Rainbow bridge at night

How digital natives are influencing traditional organizational design

Many established organizations look to digital natives for the secrets of success in the transformative age.

Digital native organizations increasingly dominate our attention and choices as consumers in many markets such as media, entertainment and retail. As growth leaders and the darlings of investors, it is unsurprising that all five of the world’s highest-valued companies are now digital natives, in contrast to just one in 2006. Long-established and traditionally-organized companies look enviously at their valuations and business models and wonder: do we need to be more like that?

In response to the challenges of the digital age, organizations are making choices around the design of their organizations. Organization design choices are one way to embed strategy into the organizational model and start to drive longer-term cultural and behavioral change. Choices drawn from parallels with digital natives are therefore made in the expectation that they will drive both operational improvements and the disruptive innovation that the digital natives are known for.
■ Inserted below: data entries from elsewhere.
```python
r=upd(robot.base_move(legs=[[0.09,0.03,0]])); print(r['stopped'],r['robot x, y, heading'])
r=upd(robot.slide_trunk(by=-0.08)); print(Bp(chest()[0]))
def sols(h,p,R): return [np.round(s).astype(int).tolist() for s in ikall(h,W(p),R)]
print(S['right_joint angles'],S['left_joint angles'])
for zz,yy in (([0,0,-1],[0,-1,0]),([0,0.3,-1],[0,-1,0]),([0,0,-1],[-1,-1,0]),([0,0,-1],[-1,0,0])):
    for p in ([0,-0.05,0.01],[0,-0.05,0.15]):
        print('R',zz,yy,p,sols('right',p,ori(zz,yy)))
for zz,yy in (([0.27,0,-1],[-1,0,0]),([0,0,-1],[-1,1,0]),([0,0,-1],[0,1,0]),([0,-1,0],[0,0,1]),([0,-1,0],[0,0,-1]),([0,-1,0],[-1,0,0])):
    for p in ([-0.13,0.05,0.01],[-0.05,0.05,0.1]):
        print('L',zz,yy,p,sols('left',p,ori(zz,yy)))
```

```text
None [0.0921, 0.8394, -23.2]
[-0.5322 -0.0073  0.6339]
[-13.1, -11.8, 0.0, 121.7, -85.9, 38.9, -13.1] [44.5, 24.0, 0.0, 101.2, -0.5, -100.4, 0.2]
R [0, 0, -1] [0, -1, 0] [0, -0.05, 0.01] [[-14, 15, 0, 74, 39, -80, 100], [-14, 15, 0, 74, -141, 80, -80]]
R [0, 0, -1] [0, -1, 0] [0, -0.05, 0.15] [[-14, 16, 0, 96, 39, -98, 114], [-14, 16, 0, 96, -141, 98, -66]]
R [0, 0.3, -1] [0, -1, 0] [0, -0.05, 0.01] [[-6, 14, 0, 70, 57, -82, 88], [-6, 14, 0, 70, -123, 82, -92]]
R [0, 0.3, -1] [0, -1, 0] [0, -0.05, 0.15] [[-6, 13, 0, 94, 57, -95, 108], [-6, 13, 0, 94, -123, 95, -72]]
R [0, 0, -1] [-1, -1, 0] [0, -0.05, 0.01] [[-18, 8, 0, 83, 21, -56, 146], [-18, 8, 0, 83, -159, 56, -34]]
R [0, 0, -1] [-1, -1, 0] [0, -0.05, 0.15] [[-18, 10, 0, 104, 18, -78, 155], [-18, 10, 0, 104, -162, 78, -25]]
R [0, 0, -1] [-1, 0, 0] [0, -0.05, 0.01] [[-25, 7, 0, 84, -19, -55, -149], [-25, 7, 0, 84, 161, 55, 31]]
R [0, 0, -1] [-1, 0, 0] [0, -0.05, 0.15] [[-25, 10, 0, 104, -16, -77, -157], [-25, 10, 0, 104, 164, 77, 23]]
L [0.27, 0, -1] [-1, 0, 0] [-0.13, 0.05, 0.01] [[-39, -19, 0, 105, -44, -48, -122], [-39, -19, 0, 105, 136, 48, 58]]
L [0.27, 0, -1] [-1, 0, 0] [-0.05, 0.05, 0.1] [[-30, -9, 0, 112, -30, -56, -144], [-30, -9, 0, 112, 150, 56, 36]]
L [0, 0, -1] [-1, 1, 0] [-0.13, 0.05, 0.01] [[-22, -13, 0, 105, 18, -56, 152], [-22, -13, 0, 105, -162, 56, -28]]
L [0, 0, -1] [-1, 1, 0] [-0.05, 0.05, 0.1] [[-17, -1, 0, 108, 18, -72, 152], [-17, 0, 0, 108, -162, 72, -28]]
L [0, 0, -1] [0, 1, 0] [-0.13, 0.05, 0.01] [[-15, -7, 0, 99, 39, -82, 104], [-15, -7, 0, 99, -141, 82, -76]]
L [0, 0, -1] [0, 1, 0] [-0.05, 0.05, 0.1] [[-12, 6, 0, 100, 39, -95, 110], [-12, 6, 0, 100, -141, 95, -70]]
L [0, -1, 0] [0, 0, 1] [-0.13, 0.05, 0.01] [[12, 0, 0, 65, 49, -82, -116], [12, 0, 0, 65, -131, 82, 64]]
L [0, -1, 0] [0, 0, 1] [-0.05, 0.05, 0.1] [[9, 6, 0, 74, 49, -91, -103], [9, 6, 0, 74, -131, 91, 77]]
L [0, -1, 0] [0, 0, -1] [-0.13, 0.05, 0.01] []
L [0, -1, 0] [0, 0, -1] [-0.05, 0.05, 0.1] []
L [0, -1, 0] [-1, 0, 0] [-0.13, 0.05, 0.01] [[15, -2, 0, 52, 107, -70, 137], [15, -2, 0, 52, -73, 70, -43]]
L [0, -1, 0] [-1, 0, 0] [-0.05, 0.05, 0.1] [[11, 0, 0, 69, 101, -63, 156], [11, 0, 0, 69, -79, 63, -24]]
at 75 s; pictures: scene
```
When it comes to their organization design, digital natives have had an advantage in the digital age: they have not needed to transition at scale from legacy systems and ways of working. The structures, roles, capabilities and resources needed to continuously experiment, learn and adapt have been embedded in their organizational DNA. They have built a continuous cycle of digital innovation into their business models, enabling them consistently to out-grow their competitors, capture existing markets and create new ones, and continue to attract talent and investment - even while not making a profit. This gives them organizational advantages that competitors can observe and can try to replicate.

 

In contrast, non-digitally native organizations have turned to ‘digital transformation’ programs and projects. Due to their size and complexity, many established companies have taken an incremental approach to transforming the organization. However, by ‘doing’ digital rather than ‘being’ digital, the full benefits of digital transformation have often not been realized, or not at the expected pace.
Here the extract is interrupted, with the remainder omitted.